The serious health risks of long work shifts for medical residents and their patients were highlighted by the prestigious Institute of Medicine — now the National Academy of Medicine — in a 2009 report and were among the reasons for the ACGME’s 2011 decision to institute the current 16-hour limit on work shifts for first-year medical residents. Indeed, in justifying this decision, the ACGME observed the following:

[First-year] residents may not have sufficient experience and skills to provide high-quality, safe patient care, while research indicates that under the current standards, this group works the longest hours of any cohort of residents … In addition, [first-year] residents make more errors when working longer consecutive hours. Entrusting care to residents with inadequate experience is neither good education nor quality, safe patient care.

Since 2011, there have been no new studies that refute the overwhelming evidence on the hazards medical residents and their patients face when residents work shifts of 28 or more hours without sleep.

The American public has more common sense than the ACGME when it comes to recognizing the dangers posed by sleep-deprived resident physicians. A national poll conducted in July 2016 showed that 86 percent of the public was opposed to lifting the 16-hour cap for first-year residents. Moreover, 80 percent of the public supported implementing the 16-hour cap for all residents, not just first-year residents.

In its March announcement, the ACGME disingenuously paid lip service to the importance of fostering the well-being of medical residents, ignoring the fact that repetitive sleep deprivation is incompatible with anyone’s well-being. Also, regarding the elimination of the 16-hour cap on first-year resident work hours, which will take effect July 1, 2017, the organization misleadingly claimed that “24 hours is a ceiling, not a floor.” However, under the new ACGME rules, there will not be a 24-hour ceiling on first-year resident work shifts. After 24 hours of continuous clinical care duties, first-year residents (like all other residents) can be required to work an additional four hours on activities related to transitioning patient care and participating in educational activities such as conferences. And after 28 hours without sleep, all residents, on their own initiative, can continue working: The current requirement to justify such circumstances in writing will be eliminated.

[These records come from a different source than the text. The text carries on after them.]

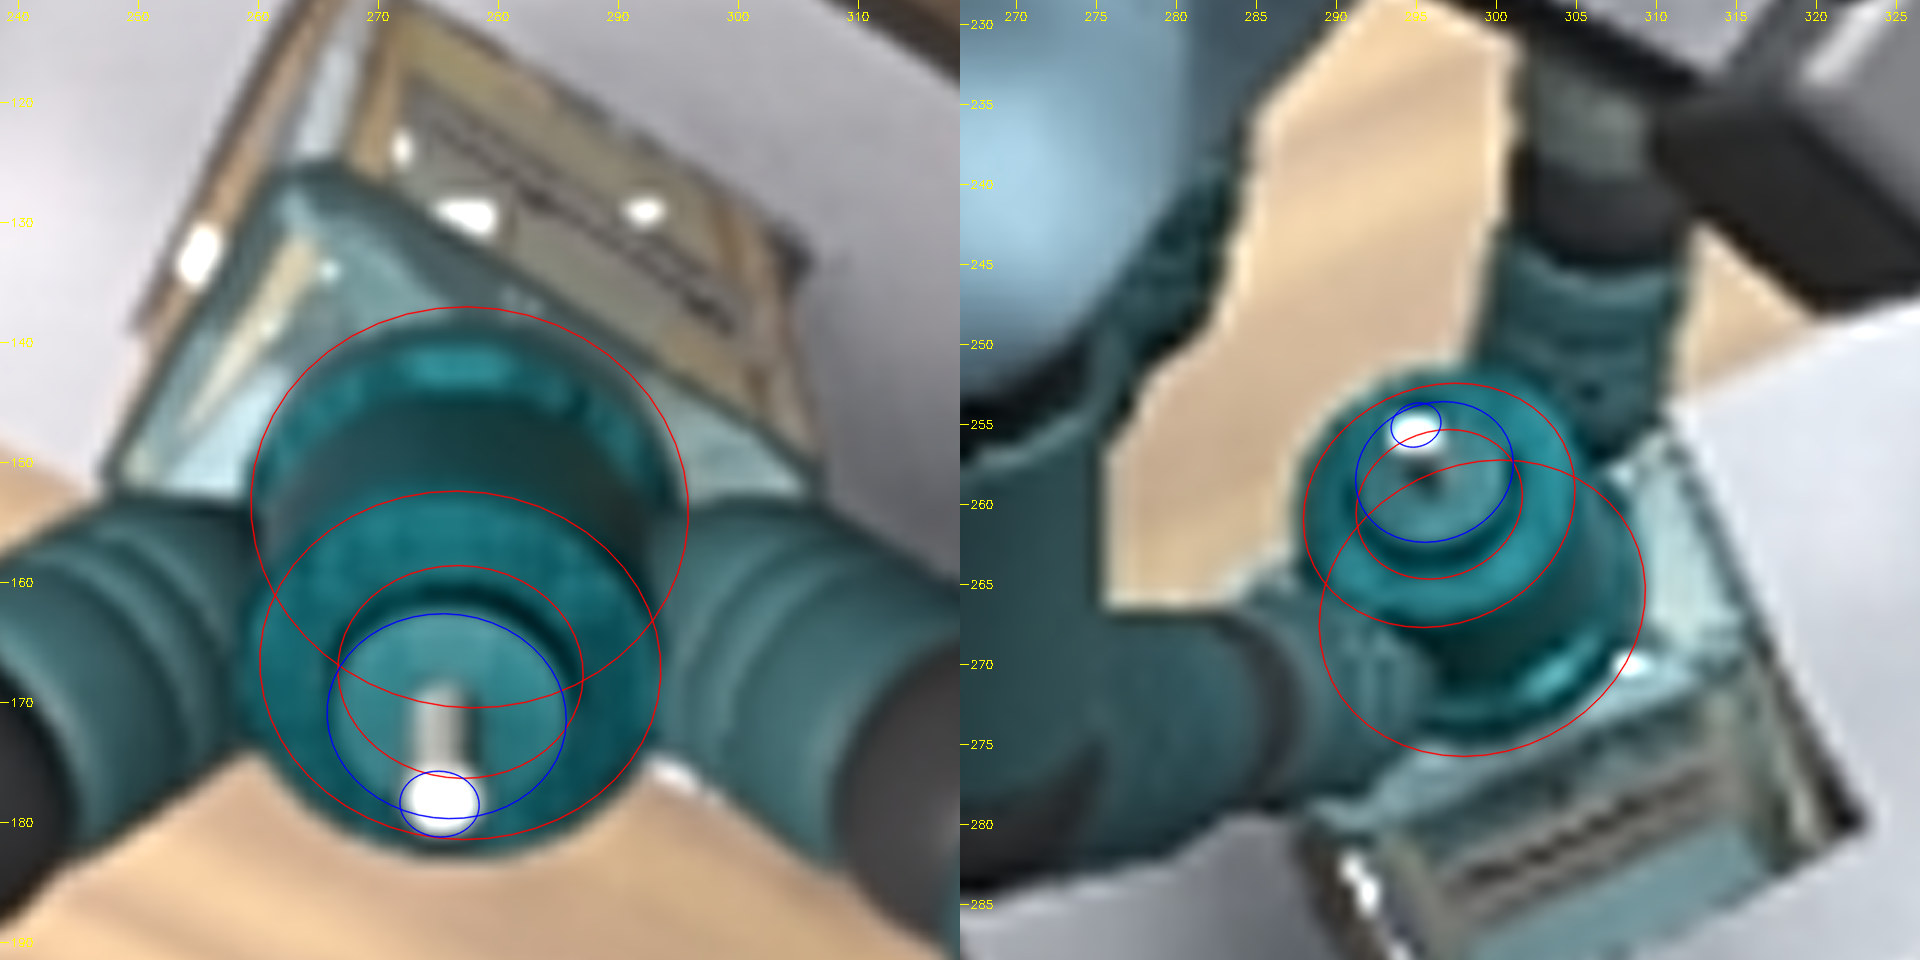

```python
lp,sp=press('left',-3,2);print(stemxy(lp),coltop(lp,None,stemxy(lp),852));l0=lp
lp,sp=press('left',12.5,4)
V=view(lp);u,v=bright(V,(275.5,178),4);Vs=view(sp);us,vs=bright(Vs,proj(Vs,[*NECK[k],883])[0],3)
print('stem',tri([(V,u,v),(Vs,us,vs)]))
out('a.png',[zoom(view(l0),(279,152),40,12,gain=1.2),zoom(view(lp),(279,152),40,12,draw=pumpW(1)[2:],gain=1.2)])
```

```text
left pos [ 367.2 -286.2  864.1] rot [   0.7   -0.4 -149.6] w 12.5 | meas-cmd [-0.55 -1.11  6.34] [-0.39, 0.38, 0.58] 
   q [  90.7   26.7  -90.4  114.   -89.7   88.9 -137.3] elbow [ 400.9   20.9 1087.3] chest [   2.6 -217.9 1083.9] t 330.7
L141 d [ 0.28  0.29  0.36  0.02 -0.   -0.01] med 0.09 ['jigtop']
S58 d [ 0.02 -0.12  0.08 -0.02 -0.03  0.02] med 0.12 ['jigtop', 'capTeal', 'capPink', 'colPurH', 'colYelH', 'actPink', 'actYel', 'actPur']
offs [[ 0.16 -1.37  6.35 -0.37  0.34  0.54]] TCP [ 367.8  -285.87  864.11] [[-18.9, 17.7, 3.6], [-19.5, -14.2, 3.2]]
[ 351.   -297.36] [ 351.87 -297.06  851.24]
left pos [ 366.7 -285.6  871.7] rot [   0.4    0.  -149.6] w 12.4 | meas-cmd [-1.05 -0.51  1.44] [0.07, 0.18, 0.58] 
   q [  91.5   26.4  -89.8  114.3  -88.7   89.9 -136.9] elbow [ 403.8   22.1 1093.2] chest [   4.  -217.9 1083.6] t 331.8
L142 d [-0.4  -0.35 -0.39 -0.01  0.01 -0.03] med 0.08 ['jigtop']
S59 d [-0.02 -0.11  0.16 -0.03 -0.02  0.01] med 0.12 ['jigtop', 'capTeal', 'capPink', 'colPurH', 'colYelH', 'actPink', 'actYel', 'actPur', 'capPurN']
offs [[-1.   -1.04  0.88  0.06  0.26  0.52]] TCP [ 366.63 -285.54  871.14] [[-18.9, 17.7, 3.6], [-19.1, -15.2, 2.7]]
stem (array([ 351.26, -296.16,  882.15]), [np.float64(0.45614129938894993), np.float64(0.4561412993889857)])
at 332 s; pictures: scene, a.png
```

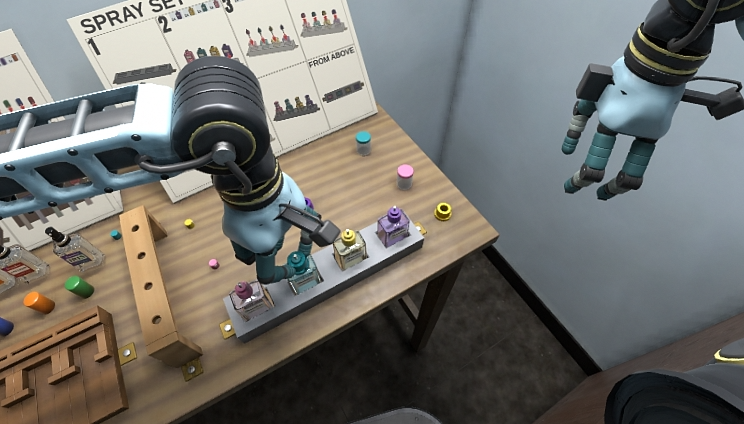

The ACGME’s action represents a dangerous step backward for the health and safety of resident physicians and their patients. This reckless move once again makes clear that the responsibility for protecting residents from unsafe work shifts must be removed from this unaccountable private organization and handed over, as all other worker safety issues are, to the U.S. Occupational Safety and Health Administration.


References

[1] Czeisler CA. Duration, timing and quality of sleep are each vital for health, performance and safety. Sleep Health. 2015;1(1):5-8.